Two more reports of Minnesota Senator Amy Klobuchar’s alleged maltreatment of her staff emerged just two days prior to her likely presidential campaign announcement on Sunday. According to BuzzFeed News, four former staffers claim that Klobuchar’s behavior “regularly left employees in tears.” The senator allegedly tossed papers and “one aide was accidentally hit with a flying binder,” according to a person who was in the room and who noted that the senator did not intend the throw to make contact.
In a similar report from HuffPost, a former staffer to disgraced Minnesota Senator Al Franken recalled an incident in which Klobuchar directed an aide to berate herself:
A young Klobuchar staffer was sent to explain the senator’s lateness to the Franken staffer.
“I’m supposed to tell you,” she said, with a look of terror on her face, “Senator Klobuchar is late today because I am bad at my job.”
According to emails seen by BuzzFeed News, Klobuchar consistently rebuked her staff in all caps, often over minor mistakes and at odd hours, frequently sending messages between 1 a.m. and 4 a.m. The senator would reportedly become angry if a staffer did not charge her iPad or if they used staples instead of paper clips. Her reputation as a demanding boss was so well known that, in 2015, retired Nevada Senator Harry Reid reportedly told her to reconsider her management tactics.
HuffPost also obtained an eight-page memo from Klobuchar’s 2006 Senate run, detailing the responsibilities and challenges of Klobuchar’s body person:
“Especially while in the car during a busy day: if she is EXTREMELY upset about something, let her rant through it, DON’T interupt [sic] her unless ABSOLUTELY necessary and be careful when trying to calm her down … Often she just needs to talk things out in the open and is not interested in other people’s opinions ― this is something that you will become used to and adjust to ― its just a note for the first time this happens.”

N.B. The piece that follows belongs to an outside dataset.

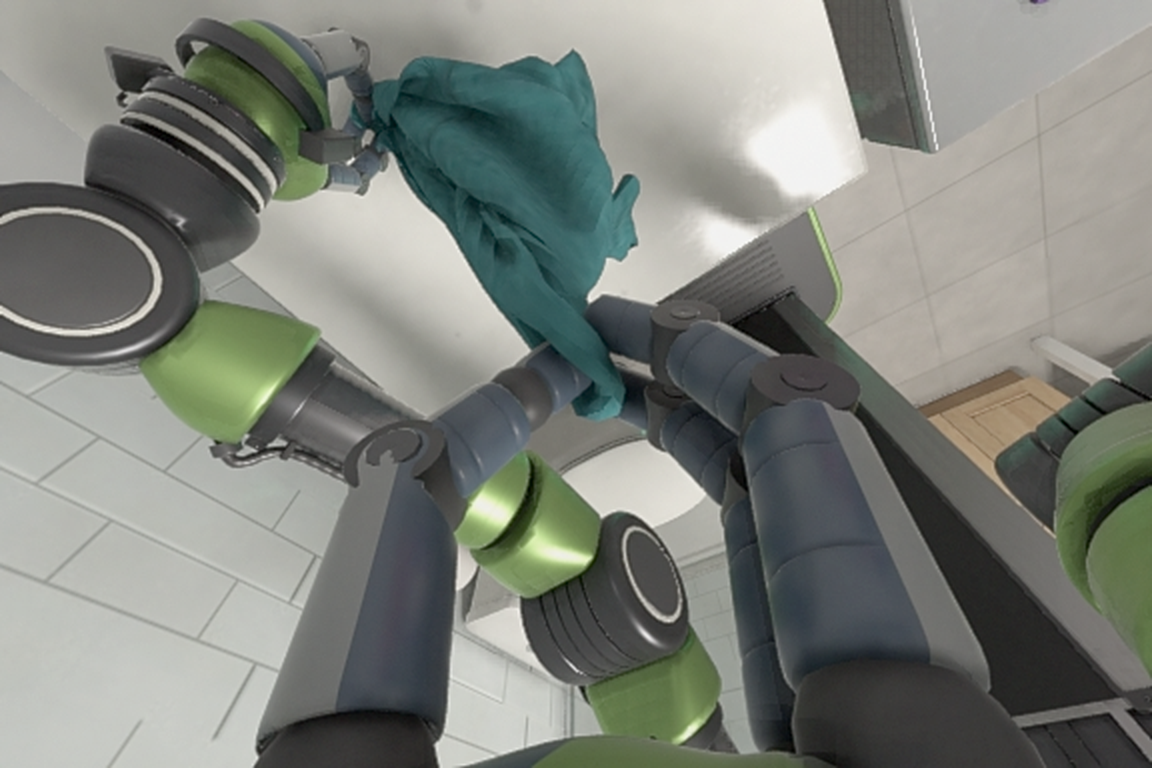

HuffPost spoke to a former advance man — the staffer who arrives ahead of time to prepare an event for a politician’s arrival — who said that the memo was inappropriate at points, like when it tells aides, “Only speak when spoken to at events.” The memo also requested that the body person “hang up clothes she leaves laying on the floor” and “pick up dirty clothes & place in a basket.” “Staff are staff, they’re not maids,” said the advance man.
It’s unclear how much fallout this will create for Klobuchar, who promoted the self-branding “Minnesota Nice” in her 2015 memoir, The Senator Next Door. In the initial report from Wednesday, HuffPost did reveal that the senator’s management style has reportedly caused at least three people to withdraw from consideration for the role of Klobuchar’s campaign manager. (From 2001 to 2016, Klobuchar also had the highest staff turnover rate in the Senate.) “Senator Klobuchar loves her staff — they are the reason she has gotten to where she is today,” a campaign spokesperson told BuzzFeed News. “She is proud of them and the work they have done for Minnesota.”
Some staffers have claimed that sexism has clouded the controversy around Klobuchar’s reputation. “Women shouldn’t be expected to nurture their employees or colleagues more than men, and they should be no less entitled to challenge them,” said Asal Sayas, a staffer that Klobuchar’s office forwarded to BuzzFeed News. But others considered the criticism well-founded. “I knew her reputation going in, and I rationalized it, because I thought that was what was going on — I thought people were saying that because she was a woman,” a former staffer told BuzzFeed News. “I regret that now.” Another former aide said that “I don’t think this is one of those situations” that can be attributed to sexism. “If it were a man doing these things, that story should be written.” Either way, the growing allegations may not be great for the 2020 ambitions of the Minnesota Democratic-Farmer-Labor leader — the third word of the state party being the operative one.